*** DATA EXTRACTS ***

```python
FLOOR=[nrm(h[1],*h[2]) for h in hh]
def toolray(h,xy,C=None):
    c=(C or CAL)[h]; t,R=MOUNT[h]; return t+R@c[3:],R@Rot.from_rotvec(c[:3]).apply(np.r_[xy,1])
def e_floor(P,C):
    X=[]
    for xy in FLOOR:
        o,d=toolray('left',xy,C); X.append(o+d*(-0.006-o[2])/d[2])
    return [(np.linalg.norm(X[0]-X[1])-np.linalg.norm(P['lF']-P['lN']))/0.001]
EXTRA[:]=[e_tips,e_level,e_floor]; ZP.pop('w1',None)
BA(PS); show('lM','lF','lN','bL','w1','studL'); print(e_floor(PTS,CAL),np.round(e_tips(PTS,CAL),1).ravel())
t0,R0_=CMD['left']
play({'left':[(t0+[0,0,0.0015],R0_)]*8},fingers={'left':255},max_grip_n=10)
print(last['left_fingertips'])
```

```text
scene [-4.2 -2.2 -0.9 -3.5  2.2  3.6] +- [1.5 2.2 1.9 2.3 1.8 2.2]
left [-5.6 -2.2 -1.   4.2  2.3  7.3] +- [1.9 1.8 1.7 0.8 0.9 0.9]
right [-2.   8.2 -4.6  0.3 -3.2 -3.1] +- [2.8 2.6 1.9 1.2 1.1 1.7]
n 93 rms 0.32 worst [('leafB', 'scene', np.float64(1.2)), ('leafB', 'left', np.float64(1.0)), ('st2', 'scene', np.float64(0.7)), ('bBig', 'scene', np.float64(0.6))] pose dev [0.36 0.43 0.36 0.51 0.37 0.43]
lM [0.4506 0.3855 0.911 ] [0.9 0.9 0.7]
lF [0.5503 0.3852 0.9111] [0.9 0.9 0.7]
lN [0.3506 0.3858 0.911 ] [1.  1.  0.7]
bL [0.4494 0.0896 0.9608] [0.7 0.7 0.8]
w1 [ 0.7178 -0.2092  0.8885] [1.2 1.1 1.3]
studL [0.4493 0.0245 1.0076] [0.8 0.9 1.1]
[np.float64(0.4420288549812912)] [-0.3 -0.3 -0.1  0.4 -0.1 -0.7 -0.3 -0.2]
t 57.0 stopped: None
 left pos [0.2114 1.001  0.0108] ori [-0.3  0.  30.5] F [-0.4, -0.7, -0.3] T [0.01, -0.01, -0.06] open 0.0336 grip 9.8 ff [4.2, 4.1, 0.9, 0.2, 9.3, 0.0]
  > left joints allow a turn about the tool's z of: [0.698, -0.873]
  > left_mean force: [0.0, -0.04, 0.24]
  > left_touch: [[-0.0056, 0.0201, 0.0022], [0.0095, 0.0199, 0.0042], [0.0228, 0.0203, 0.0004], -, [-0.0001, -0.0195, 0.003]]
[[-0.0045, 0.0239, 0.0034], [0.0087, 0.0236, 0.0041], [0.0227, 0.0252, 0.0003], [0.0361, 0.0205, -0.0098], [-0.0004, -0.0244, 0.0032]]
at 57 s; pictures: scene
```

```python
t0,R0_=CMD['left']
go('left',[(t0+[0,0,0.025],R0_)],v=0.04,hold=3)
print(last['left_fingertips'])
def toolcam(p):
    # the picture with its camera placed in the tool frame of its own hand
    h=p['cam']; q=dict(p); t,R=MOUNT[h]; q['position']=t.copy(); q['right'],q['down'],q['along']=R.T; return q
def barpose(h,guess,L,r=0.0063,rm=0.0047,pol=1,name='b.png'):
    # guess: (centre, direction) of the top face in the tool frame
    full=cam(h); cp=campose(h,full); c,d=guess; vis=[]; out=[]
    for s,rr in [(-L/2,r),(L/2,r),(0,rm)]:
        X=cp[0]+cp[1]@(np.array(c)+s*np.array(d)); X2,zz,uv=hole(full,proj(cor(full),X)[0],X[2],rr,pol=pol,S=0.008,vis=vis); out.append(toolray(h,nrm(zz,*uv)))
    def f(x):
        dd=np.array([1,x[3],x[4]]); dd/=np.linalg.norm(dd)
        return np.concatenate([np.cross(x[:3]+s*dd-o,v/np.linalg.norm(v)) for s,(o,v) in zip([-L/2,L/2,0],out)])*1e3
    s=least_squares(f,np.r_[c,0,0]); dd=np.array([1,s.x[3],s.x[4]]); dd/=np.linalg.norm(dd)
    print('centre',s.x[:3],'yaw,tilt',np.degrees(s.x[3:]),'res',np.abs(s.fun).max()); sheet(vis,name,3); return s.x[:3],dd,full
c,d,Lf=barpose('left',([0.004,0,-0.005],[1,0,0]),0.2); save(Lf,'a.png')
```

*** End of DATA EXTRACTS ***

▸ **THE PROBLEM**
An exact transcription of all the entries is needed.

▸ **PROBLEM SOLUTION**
```python
FLOOR=[nrm(h[1],*h[2]) for h in hh]
def toolray(h,xy,C=None):
    c=(C or CAL)[h]; t,R=MOUNT[h]; return t+R@c[3:],R@Rot.from_rotvec(c[:3]).apply(np.r_[xy,1])
def e_floor(P,C):
    X=[]
    for xy in FLOOR:
        o,d=toolray('left',xy,C); X.append(o+d*(-0.006-o[2])/d[2])
    return [(np.linalg.norm(X[0]-X[1])-np.linalg.norm(P['lF']-P['lN']))/0.001]
EXTRA[:]=[e_tips,e_level,e_floor]; ZP.pop('w1',None)
BA(PS); show('lM','lF','lN','bL','w1','studL'); print(e_floor(PTS,CAL),np.round(e_tips(PTS,CAL),1).ravel())
t0,R0_=CMD['left']
play({'left':[(t0+[0,0,0.0015],R0_)]*8},fingers={'left':255},max_grip_n=10)
print(last['left_fingertips'])
```

```text
scene [-4.2 -2.2 -0.9 -3.5  2.2  3.6] +- [1.5 2.2 1.9 2.3 1.8 2.2]
left [-5.6 -2.2 -1.   4.2  2.3  7.3] +- [1.9 1.8 1.7 0.8 0.9 0.9]
right [-2.   8.2 -4.6  0.3 -3.2 -3.1] +- [2.8 2.6 1.9 1.2 1.1 1.7]
n 93 rms 0.32 worst [('leafB', 'scene', np.float64(1.2)), ('leafB', 'left', np.float64(1.0)), ('st2', 'scene', np.float64(0.7)), ('bBig', 'scene', np.float64(0.6))] pose dev [0.36 0.43 0.36 0.51 0.37 0.43]
lM [0.4506 0.3855 0.911 ] [0.9 0.9 0.7]
lF [0.5503 0.3852 0.9111] [0.9 0.9 0.7]
lN [0.3506 0.3858 0.911 ] [1.  1.  0.7]
bL [0.4494 0.0896 0.9608] [0.7 0.7 0.8]
w1 [ 0.7178 -0.2092  0.8885] [1.2 1.1 1.3]
studL [0.4493 0.0245 1.0076] [0.8 0.9 1.1]
[np.float64(0.4420288549812912)] [-0.3 -0.3 -0.1  0.4 -0.1 -0.7 -0.3 -0.2]
t 57.0 stopped: None
 left pos [0.2114 1.001  0.0108] ori [-0.3  0.  30.5] F [-0.4, -0.7, -0.3] T [0.01, -0.01, -0.06] open 0.0336 grip 9.8 ff [4.2, 4.1, 0.9, 0.2, 9.3, 0.0]
  > left joints allow a turn about the tool's z of: [0.698, -0.873]
  > left_mean force: [0.0, -0.04, 0.24]
  > left_touch: [[-0.0056, 0.0201, 0.0022], [0.0095, 0.0199, 0.0042], [0.0228, 0.0203, 0.0004], -, [-0.0001, -0.0195, 0.003]]
[[-0.0045, 0.0239, 0.0034], [0.0087, 0.0236, 0.0041], [0.0227, 0.0252, 0.0003], [0.0361, 0.0205, -0.0098], [-0.0004, -0.0244, 0.0032]]
at 57 s; pictures: scene
```

```python
t0,R0_=CMD['left']
go('left',[(t0+[0,0,0.025],R0_)],v=0.04,hold=3)
print(last['left_fingertips'])
def toolcam(p):
    # the picture with its camera placed in the tool frame of its own hand
    h=p['cam']; q=dict(p); t,R=MOUNT[h]; q['position']=t.copy(); q['right'],q['down'],q['along']=R.T; return q
def barpose(h,guess,L,r=0.0063,rm=0.0047,pol=1,name='b.png'):
    # guess: (centre, direction) of the top face in the tool frame
    full=cam(h); cp=campose(h,full); c,d=guess; vis=[]; out=[]
    for s,rr in [(-L/2,r),(L/2,r),(0,rm)]:
        X=cp[0]+cp[1]@(np.array(c)+s*np.array(d)); X2,zz,uv=hole(full,proj(cor(full),X)[0],X[2],rr,pol=pol,S=0.008,vis=vis); out.append(toolray(h,nrm(zz,*uv)))
    def f(x):
        dd=np.array([1,x[3],x[4]]); dd/=np.linalg.norm(dd)
        return np.concatenate([np.cross(x[:3]+s*dd-o,v/np.linalg.norm(v)) for s,(o,v) in zip([-L/2,L/2,0],out)])*1e3
    s=least_squares(f,np.r_[c,0,0]); dd=np.array([1,s.x[3],s.x[4]]); dd/=np.linalg.norm(dd)
    print('centre',s.x[:3],'yaw,tilt',np.degrees(s.x[3:]),'res',np.abs(s.fun).max()); sheet(vis,name,3); return s.x[:3],dd,full
c,d,Lf=barpose('left',([0.004,0,-0.005],[1,0,0]),0.2); save(Lf,'a.png')
```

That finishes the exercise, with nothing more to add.